İşte yine başlıyoruz. Zeynep Hanım pişileri masanın ortasına koyup çayları doldurmaya başladı bile. Bu kadınlara hayranım, özellikle anne olanlara, nasıl yetişiyorlar her işe? Mehmet, Zeynep hanımın tek evladı. Birbirlerine tutunup yaşıyorlar. Zeynep Hanım hayallere dalıyor zaman zaman, oğlu Mehmet’in hekimliğe başladığı, evlendiği, hatta torununun olduğu günlere gidip geliyor. Zeynep Hanım güler yüzlü, neşeli, yaşamayı seven bir kadın. Birkaç ay önceki musibetler yaşanmamış haliyle görseydiniz bir de bu kadını. Bizim Mehmet geldi nihayet.

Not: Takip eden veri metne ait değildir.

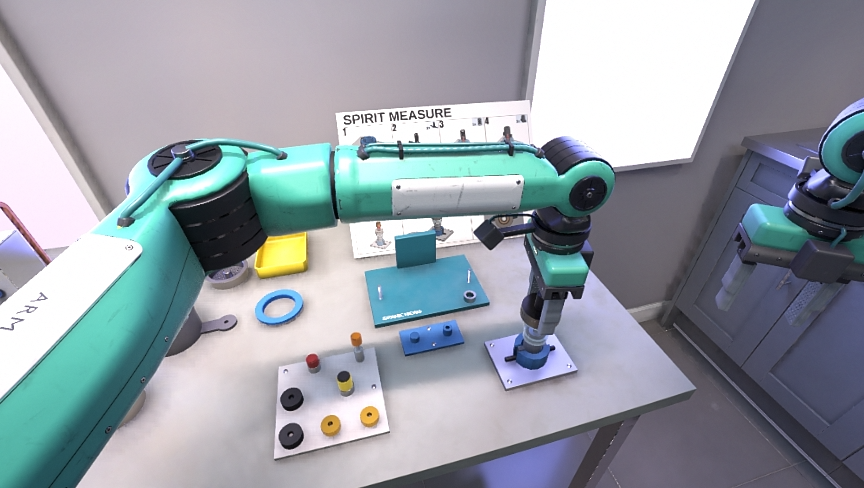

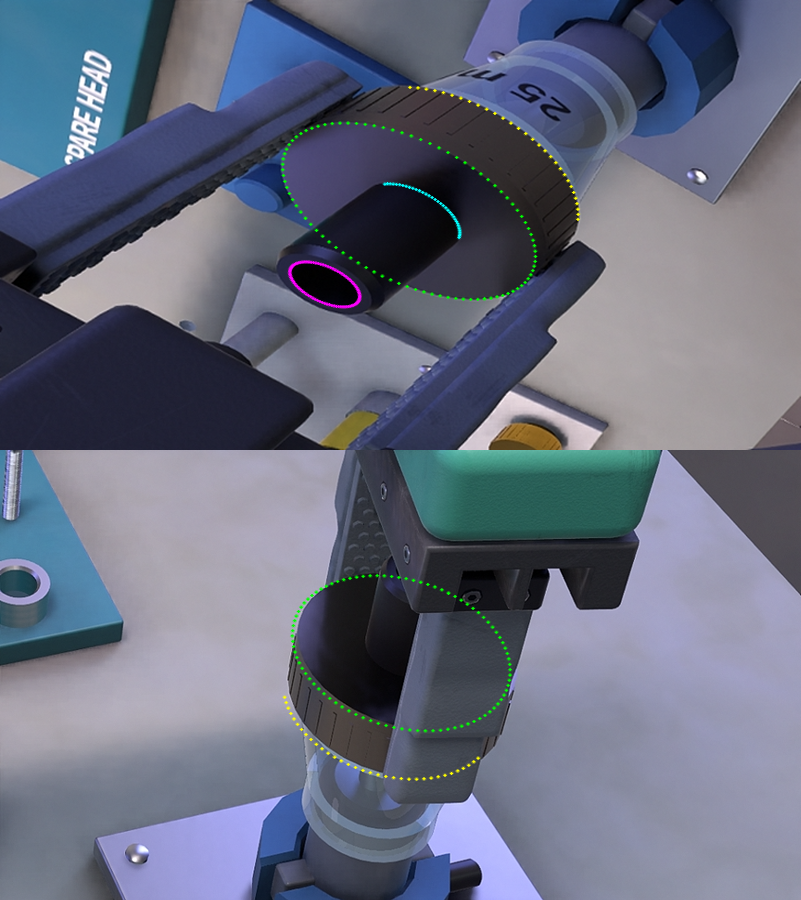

-Validem yine döktürmüşsün, dedi masayı görünce. Annesinin yanına yaklaşıp ellerini eline aldı, avuç içini öptü. Zeynep Hanım sandalyesine otururken Mehmet de çayını alıp annesinin tam karşısındaki sandalyesine oturdu.
Dit dit dit dit dit dit..
-Evladım sabahtan mı başlatıyorsun şu alarm işini, gözünü seveyim, bu stres fazla gelmesin sana?
-Validem, güneş doğalı iki saat oluyor, güneşle başlıyorum biliyorsun. Çalışkanım çalışkan dit dit, hallederim bu işi dit dit, korkutamaz beni dit dit, hiçbir sınav dit dit! Zeynep Hanım oğluna gülümseyerek
-Kahvaltını yap dit dit, pişileri soğutma dit dit, hekim bey beni dinle dit dit, dedi. Şen bir kahkaha ekledi sözlerinin ardına.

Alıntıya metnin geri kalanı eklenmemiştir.